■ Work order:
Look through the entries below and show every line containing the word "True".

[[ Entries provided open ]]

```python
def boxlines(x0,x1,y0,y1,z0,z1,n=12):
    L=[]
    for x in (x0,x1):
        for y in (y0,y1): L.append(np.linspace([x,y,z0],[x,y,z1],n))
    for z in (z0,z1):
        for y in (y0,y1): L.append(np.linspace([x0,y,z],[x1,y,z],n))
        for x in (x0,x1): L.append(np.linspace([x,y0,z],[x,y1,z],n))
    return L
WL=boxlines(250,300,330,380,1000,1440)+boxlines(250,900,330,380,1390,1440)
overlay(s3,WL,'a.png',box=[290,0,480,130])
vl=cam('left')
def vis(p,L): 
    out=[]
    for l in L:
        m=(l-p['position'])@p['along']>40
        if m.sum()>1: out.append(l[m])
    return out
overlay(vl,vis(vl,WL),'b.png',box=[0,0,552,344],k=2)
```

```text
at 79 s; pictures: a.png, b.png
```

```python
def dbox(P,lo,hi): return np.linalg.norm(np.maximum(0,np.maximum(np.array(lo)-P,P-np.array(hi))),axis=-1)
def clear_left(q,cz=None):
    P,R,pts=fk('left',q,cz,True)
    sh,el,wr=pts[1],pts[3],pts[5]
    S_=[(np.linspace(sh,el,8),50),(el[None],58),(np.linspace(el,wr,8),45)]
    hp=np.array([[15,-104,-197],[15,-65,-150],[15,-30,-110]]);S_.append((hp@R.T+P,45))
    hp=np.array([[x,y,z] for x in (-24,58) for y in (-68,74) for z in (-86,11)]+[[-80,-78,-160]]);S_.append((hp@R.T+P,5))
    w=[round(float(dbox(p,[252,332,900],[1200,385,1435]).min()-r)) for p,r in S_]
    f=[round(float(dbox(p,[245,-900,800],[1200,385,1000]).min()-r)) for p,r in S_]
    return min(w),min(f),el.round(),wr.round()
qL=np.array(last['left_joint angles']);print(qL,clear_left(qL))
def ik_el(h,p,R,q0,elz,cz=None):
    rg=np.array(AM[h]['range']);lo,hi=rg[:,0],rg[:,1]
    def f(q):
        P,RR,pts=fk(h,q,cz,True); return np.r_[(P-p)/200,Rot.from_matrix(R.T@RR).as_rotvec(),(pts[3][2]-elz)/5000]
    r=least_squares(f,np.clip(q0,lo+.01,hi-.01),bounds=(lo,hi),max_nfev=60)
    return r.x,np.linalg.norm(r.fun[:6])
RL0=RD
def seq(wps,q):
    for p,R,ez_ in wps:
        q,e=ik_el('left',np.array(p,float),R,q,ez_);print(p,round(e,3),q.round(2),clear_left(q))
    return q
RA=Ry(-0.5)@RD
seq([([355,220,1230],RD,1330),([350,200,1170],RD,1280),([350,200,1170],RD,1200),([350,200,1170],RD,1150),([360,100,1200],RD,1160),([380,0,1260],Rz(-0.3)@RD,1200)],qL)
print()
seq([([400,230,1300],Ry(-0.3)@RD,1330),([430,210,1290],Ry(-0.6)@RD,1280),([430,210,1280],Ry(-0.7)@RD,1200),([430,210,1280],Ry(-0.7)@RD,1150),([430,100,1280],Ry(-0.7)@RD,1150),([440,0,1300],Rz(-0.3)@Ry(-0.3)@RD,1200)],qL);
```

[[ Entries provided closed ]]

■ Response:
    P,R,pts=fk('left',q,cz,True)
        P,RR,pts=fk(h,q,cz,True); return np.r_[(P-p)/200,Rot.from_matrix(R.T@RR).as_rotvec(),(pts[3][2]-elz)/5000]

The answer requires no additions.